Immunohistochemical and molecular characteristics of MBC have shown a greater incidence of hormone receptor positivity and significantly less frequent overexpression of HER2/neu. In females with breast cancer, tumors are ER-positive in 77% of patients compared with 92% of ER-positive tumors in males. The incidence of HER2 overexpression is only 2% to 15% in MBC; approximately 18% to 20% of all female breast cancers overexpress HER2.
More information has become available regarding molecular markers in MBC. In a series of 134 cases of MBC, tumor samples were analyzed for ER, PR, HER2, AR, the proto-oncogene p53, the cell cycle regulatory protein cyclin D1, a marker of apoptosis bcl-2, among others. According to immunohistochemically defined molecular subtypes, the vast majority of cases were classified as luminal A (75%), whereas 21% of tumors were luminal B. No HER2-driven cases were identified; all HER2-positive cases (3%) showed ER positivity and were classified as luminal B. The remaining 4% of cases were basal-like. Expression of AR (81%), bcl-2 (75%), and cyclin D1 (77%) were very common, in line with previous studies. Approximately half of the tumors were positive for p21 (48%) and BRST2 (56%). p21, the most important downstream effector of p53, is a universal cyclin/cyclin-dependent kinase inhibitor which inhibits proliferation and has been associated with worse disease-free survival.

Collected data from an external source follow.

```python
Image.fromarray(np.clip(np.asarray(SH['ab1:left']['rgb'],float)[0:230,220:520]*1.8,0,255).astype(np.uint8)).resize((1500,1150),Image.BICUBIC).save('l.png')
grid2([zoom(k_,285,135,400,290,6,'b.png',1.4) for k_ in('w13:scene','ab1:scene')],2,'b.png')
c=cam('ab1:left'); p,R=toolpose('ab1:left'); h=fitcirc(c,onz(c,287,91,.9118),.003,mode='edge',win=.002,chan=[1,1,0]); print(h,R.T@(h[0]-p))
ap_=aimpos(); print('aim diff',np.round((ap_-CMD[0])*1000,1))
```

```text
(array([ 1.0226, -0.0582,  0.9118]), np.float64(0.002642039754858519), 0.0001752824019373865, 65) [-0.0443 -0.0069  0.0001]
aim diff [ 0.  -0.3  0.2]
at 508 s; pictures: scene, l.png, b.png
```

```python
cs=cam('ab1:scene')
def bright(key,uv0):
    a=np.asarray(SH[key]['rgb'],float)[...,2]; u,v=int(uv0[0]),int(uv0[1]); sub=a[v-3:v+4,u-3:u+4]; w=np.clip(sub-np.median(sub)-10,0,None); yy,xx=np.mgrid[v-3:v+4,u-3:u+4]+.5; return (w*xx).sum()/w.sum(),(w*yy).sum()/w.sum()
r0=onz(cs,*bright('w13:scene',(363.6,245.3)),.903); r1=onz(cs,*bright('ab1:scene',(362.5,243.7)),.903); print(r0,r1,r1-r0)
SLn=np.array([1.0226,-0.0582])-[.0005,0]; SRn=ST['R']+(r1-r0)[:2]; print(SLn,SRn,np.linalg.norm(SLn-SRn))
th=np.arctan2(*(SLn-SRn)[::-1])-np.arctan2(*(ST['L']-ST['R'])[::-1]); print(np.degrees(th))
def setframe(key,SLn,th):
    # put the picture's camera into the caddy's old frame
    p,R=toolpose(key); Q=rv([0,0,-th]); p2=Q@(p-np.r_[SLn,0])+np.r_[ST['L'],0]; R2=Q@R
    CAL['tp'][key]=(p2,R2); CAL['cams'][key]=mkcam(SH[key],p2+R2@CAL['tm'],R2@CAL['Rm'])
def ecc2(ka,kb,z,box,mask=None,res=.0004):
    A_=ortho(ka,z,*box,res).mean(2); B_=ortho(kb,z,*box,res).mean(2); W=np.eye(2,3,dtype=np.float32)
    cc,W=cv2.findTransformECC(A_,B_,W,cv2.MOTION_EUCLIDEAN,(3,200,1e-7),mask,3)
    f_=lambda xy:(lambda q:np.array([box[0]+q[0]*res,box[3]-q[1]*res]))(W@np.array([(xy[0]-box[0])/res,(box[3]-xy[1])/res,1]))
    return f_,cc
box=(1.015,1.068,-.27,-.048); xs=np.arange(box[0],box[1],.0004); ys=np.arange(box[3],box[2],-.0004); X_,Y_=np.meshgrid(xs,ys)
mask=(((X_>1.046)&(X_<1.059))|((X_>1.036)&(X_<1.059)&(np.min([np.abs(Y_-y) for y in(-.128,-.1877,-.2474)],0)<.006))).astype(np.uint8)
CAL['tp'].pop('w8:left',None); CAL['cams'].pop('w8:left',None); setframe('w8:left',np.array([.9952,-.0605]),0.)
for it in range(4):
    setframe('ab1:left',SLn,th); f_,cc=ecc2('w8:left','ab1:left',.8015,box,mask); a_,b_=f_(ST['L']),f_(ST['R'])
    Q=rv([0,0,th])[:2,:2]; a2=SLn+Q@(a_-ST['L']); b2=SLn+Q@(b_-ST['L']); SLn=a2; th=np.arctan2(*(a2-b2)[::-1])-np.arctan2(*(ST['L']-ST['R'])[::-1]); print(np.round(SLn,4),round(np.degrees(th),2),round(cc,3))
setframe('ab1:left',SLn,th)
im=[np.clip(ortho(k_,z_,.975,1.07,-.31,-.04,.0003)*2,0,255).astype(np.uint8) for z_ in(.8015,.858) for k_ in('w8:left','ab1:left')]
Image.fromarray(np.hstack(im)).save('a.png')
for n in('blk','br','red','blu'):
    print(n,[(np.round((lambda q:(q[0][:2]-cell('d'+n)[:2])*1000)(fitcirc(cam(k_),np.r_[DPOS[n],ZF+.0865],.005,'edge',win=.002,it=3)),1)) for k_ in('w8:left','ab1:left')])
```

Overexpression of p21 has been seen more frequently in MBC than in female breast cancer. In contrast, p53 accumulation (15%) was rare, somewhat lower than other reports in which up to 54% of samples were p53-positive. Expression of the basal markers CK5/6 (9%), CK14 (1%), and EGFR (12%) were encountered infrequently. This study also elucidated the clinical relevance of several biomarkers in MBC. PR-positive and bcl-2-positive tumors showed favorable histologic features, whereas HER2-positive, ki67-positive, and p21-positive tumors correlated with higher grade and mitotic count. p53 and BRST2 significantly predicted the presence of lymph node metastases, and PR negativity and p53 accumulation emerged as independent predictors of decreased survival.